Emotionale Aufwallung
Diese emotionale Aufwallung hinterließ Glawischnig dermaßen beeindruckt, dass sie mehrere Anläufe - von "Tschopf" über "Kopp" bis "Tschapf" - brauchte, bis sie Caps Namen schließlich richtig traf. Dann empfahl sie ihm amüsiert, seinen Kampf für soziale Gerechtigkeit doch tatsächlich mit dem Koalitionspartner und nicht nur vor dem Spiegel zu führen. Durch das Sparpaket werde es 2016 jedenfalls mehr Ärmere, mehr Vermögende, und keine Unterstützung etwa für Frauen geben.

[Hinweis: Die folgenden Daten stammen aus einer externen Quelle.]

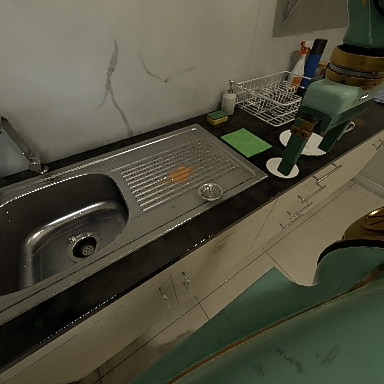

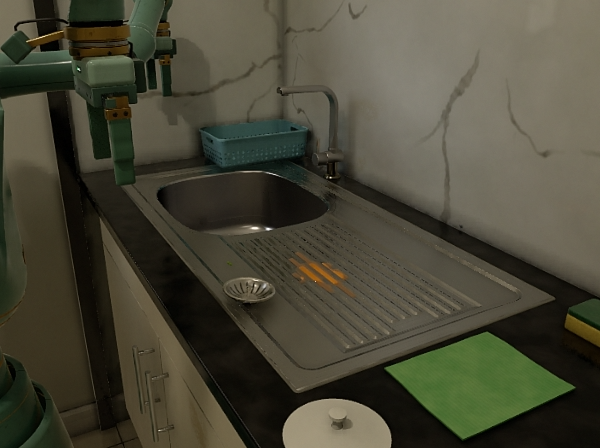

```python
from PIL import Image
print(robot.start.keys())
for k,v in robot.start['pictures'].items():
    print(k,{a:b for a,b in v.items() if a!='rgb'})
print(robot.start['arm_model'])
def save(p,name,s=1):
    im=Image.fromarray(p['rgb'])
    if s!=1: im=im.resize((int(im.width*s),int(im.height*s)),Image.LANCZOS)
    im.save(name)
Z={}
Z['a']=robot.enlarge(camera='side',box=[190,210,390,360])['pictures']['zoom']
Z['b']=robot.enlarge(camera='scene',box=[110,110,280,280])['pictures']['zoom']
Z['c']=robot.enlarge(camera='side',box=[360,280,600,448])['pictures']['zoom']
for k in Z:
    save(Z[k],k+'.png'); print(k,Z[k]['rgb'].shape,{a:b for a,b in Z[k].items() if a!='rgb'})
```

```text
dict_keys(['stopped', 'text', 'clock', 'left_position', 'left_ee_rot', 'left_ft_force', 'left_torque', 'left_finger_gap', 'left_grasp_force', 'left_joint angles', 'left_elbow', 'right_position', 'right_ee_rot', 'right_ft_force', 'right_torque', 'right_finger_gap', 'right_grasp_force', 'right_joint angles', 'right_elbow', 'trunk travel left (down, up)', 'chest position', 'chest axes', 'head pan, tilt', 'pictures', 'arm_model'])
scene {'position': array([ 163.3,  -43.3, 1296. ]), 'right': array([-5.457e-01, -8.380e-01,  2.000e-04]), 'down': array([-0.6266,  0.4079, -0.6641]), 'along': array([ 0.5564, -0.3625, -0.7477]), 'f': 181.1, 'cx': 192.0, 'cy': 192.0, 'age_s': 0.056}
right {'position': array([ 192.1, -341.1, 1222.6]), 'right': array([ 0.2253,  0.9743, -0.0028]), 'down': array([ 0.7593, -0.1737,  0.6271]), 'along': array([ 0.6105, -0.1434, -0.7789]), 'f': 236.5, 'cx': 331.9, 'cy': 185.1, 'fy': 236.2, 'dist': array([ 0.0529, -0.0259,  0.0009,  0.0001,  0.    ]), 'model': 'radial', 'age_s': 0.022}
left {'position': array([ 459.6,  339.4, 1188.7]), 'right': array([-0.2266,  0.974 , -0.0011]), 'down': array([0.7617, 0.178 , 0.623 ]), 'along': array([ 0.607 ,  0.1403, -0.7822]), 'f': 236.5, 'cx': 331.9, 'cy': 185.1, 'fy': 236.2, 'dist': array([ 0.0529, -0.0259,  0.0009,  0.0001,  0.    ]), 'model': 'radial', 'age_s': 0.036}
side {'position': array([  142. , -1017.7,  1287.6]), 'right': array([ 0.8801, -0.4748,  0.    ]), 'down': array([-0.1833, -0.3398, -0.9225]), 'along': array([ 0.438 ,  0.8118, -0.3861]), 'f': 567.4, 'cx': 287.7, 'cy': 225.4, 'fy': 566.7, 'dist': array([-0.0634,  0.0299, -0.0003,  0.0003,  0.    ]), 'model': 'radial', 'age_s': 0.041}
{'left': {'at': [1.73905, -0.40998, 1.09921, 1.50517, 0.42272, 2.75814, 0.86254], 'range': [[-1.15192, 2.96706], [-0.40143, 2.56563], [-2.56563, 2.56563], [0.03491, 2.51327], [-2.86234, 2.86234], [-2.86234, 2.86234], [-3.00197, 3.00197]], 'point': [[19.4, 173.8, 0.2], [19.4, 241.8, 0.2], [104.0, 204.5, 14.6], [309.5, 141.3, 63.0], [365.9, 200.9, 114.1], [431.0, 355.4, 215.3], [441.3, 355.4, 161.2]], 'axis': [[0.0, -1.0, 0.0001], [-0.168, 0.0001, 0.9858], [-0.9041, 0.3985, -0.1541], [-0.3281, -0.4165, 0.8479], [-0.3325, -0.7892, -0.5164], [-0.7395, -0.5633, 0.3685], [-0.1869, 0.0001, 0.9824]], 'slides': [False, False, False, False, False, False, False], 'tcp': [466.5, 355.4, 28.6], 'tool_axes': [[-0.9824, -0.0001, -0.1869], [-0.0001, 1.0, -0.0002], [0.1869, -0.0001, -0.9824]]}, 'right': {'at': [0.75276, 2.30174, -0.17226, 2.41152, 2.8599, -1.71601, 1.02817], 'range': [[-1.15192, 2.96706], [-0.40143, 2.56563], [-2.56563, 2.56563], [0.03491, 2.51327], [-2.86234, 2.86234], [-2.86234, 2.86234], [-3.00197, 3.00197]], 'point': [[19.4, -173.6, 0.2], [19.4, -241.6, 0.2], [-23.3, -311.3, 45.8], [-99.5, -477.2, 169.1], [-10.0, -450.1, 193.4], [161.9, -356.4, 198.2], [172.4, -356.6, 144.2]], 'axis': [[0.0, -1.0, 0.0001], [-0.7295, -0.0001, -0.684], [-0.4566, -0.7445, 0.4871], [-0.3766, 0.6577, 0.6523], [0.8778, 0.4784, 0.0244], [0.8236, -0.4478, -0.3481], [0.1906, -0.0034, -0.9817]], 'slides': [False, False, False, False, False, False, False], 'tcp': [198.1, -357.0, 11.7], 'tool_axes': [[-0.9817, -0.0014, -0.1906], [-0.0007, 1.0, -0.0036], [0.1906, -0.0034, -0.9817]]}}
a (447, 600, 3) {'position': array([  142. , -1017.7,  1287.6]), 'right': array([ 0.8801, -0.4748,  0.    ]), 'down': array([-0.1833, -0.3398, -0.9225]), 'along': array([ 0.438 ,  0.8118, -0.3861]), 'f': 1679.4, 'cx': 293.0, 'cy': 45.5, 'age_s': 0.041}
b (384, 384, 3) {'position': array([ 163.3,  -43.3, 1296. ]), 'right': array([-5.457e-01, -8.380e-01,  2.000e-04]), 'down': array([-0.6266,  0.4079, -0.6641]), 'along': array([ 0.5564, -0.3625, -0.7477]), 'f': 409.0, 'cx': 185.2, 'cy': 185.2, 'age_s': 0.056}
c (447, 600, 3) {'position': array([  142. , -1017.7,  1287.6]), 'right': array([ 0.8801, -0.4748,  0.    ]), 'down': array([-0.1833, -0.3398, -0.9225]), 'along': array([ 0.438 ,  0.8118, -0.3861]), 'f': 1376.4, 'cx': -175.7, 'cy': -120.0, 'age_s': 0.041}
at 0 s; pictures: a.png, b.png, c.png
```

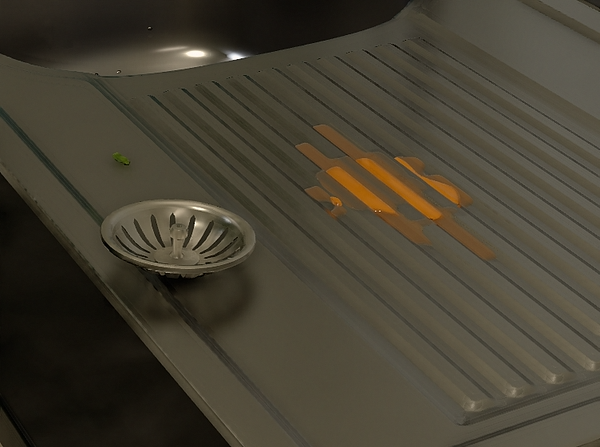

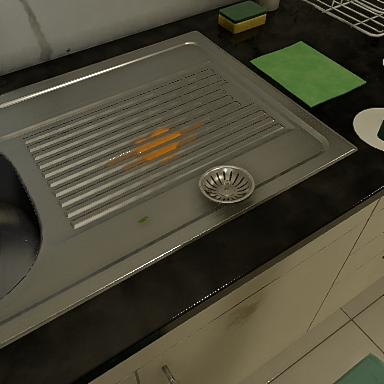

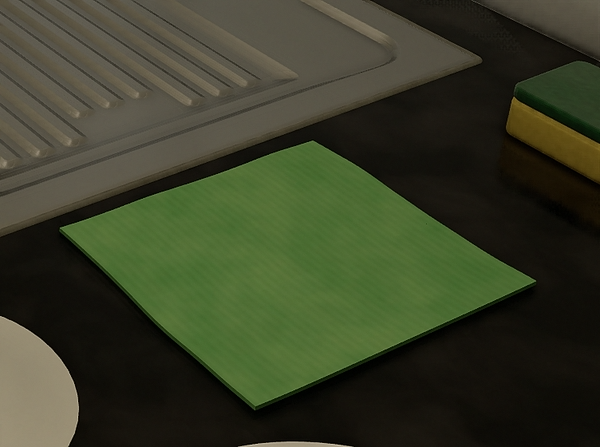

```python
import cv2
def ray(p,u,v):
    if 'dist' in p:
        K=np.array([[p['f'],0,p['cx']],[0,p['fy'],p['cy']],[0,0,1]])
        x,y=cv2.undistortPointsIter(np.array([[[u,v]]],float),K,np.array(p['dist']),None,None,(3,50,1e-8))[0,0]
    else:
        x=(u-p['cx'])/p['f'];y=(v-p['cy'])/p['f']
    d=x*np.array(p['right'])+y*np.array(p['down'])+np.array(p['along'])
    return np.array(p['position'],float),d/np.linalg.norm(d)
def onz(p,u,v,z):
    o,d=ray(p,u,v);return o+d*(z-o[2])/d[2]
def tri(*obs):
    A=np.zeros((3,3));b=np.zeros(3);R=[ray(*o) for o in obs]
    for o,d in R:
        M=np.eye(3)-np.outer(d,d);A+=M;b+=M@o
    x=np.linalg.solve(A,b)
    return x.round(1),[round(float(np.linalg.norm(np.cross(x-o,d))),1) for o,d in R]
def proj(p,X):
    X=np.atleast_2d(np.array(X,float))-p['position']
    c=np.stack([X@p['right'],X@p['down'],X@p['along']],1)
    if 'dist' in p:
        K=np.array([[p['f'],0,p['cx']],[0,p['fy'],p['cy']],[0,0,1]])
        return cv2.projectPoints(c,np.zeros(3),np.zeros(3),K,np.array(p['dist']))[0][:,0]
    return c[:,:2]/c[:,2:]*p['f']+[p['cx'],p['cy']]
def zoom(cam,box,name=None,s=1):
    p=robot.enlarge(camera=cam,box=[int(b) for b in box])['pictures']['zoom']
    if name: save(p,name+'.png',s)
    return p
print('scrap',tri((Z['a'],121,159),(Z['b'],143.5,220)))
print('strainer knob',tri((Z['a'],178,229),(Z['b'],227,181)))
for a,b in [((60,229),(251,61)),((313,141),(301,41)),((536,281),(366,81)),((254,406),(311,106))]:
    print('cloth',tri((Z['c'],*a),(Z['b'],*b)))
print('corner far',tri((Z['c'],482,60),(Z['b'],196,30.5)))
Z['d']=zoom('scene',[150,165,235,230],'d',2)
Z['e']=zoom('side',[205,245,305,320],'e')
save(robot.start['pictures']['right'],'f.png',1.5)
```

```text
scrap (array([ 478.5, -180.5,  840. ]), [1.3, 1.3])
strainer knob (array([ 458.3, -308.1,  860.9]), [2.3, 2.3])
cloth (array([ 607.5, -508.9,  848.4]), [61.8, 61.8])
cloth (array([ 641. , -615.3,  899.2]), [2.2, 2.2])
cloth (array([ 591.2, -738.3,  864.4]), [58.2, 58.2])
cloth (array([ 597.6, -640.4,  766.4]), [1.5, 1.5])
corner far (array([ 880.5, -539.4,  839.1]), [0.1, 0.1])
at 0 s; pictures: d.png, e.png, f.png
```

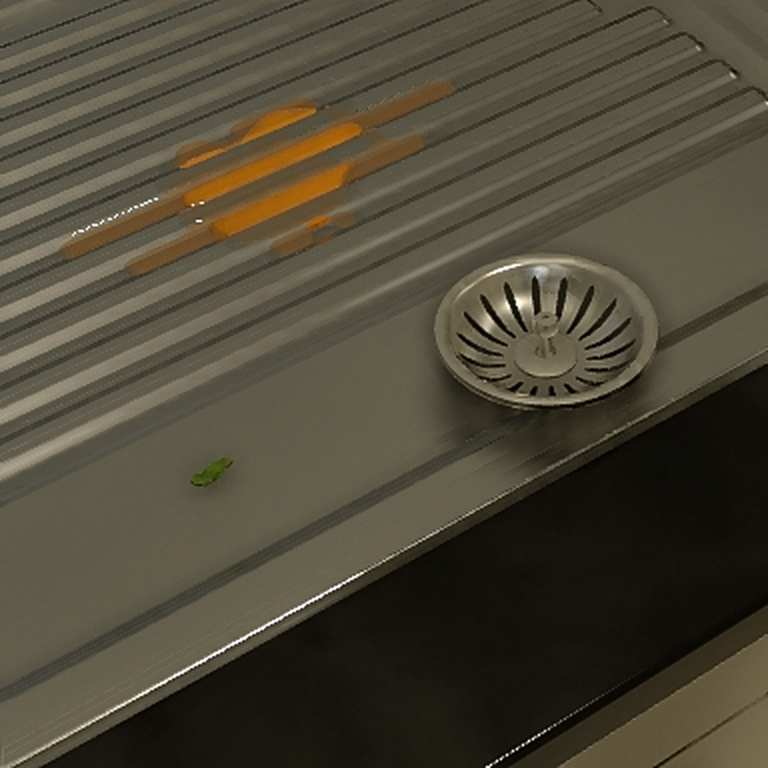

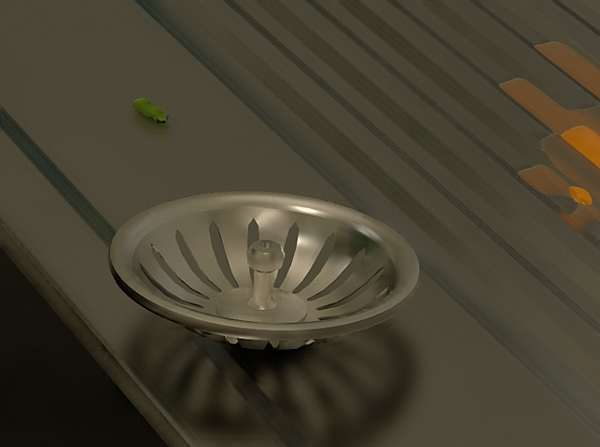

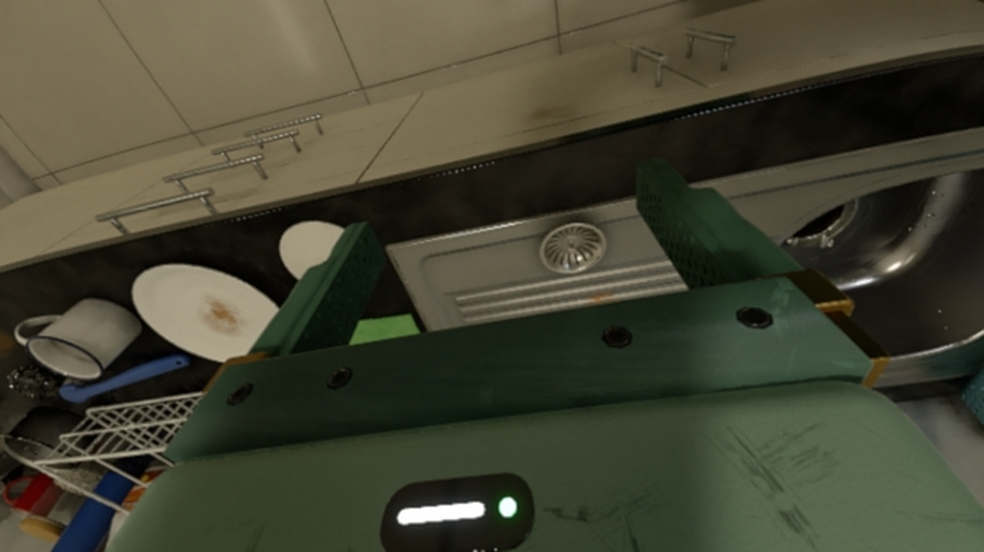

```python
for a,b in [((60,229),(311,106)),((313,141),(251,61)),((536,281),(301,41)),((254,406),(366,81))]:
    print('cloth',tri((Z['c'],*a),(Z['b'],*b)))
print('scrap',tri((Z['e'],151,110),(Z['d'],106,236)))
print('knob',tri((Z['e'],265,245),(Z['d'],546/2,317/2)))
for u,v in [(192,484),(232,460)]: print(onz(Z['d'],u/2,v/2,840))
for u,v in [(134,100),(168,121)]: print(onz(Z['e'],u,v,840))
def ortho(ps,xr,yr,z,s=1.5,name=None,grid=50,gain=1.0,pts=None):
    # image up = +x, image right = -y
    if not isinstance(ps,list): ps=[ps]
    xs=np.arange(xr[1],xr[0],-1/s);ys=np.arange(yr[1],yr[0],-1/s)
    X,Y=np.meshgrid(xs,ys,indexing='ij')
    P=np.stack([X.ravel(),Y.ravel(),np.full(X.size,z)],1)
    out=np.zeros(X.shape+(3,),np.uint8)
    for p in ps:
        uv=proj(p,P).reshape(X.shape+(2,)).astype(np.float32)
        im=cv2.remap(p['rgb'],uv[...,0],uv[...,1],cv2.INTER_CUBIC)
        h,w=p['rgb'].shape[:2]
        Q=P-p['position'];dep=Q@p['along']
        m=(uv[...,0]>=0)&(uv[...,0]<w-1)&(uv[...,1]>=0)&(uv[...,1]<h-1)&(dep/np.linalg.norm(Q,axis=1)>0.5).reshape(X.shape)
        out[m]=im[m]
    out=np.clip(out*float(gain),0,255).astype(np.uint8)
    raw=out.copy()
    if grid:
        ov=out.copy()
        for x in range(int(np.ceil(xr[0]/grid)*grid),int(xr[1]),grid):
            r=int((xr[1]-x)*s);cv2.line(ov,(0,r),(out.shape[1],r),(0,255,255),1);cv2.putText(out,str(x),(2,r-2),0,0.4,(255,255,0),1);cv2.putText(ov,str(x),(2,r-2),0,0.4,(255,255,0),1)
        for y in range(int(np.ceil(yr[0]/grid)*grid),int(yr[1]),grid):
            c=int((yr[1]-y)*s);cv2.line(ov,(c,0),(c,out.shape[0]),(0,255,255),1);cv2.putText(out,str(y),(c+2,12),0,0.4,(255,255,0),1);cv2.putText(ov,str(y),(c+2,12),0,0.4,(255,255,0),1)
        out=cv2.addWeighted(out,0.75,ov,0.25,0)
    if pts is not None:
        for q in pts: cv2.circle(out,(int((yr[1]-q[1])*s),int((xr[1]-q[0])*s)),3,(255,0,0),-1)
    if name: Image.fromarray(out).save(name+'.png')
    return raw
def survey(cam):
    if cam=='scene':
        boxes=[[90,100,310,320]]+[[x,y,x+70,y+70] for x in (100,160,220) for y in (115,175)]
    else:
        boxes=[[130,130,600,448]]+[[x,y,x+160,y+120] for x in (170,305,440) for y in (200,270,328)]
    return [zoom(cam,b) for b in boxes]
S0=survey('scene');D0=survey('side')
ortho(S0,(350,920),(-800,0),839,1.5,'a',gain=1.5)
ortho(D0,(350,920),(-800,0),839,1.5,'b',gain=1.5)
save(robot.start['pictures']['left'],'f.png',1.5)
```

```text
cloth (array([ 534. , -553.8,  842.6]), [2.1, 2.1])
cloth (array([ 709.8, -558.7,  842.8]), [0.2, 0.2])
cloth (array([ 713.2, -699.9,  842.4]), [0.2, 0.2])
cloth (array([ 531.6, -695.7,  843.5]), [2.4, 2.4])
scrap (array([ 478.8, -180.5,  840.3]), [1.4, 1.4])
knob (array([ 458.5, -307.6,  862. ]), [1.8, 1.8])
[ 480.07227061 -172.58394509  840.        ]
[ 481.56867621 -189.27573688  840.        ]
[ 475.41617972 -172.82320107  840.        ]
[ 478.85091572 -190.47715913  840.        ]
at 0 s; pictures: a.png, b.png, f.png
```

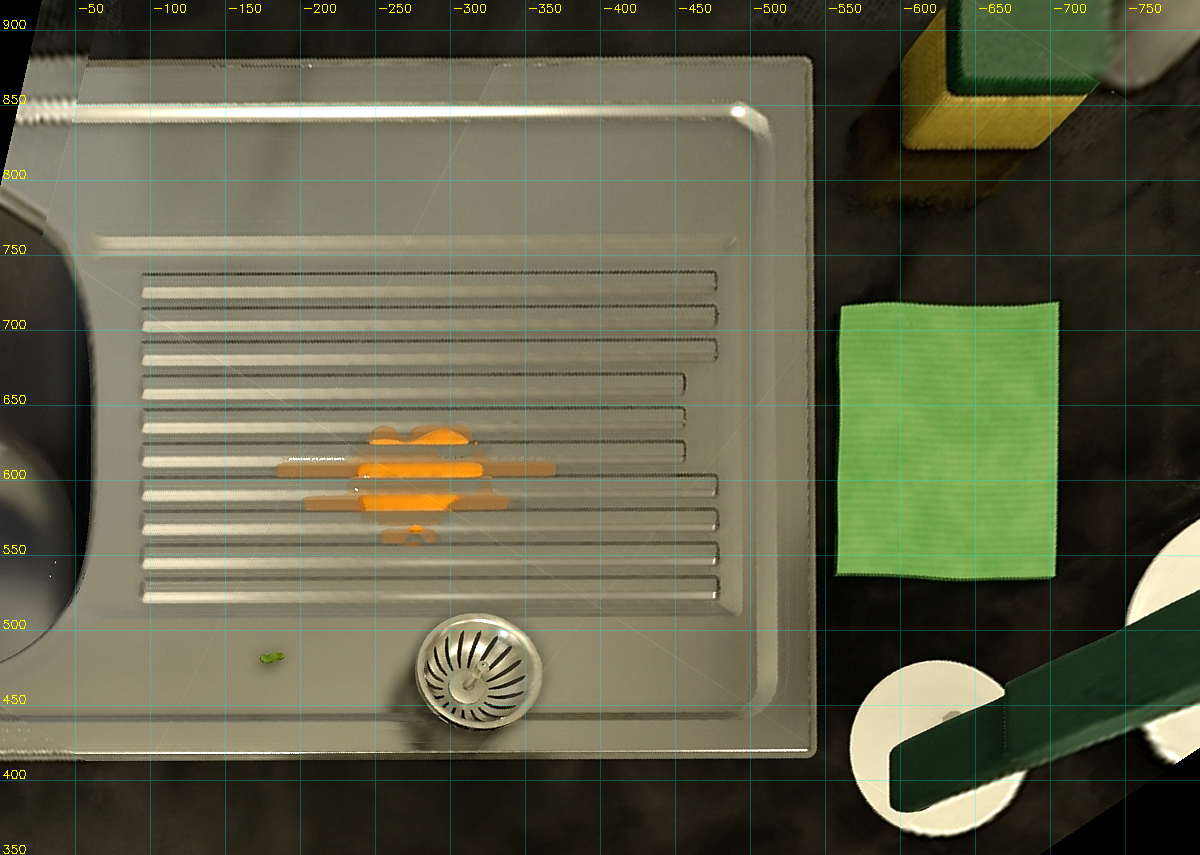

Stummvoll attestierte der Regierung dagegen, ihre Lektion aufgrund der Turbulenzen der Staatsschuldenkrise gelernt zu haben. Das politische Märchen, dass ein Staat ständig mehr ausgeben als einnehmen könne, gelte nicht mehr, und die Wähler hätten dafür Verständnis. Man habe sich mit der SPÖ zusammengerauft, aber "das Eigentum ist für uns nicht antastbar, das ist unsere Politik", sagte er zu Cap.

Bucher bezweifelte hingegen, dass das Paket bei den Österreichern Glücksgefühle auslöse. In Wirklichkeit müssten sie nämlich für marode Banken und Länder bluten. Das Sparpaket bestehe aus 98 Luftblasen. Die Verantwortungslosigkeit bestehe darin, dass vieles erst ab 2014 schlagend werde, was dann wohl erst die nächste Regierung ausbaden müsse, so der BZÖ-Klubobmann.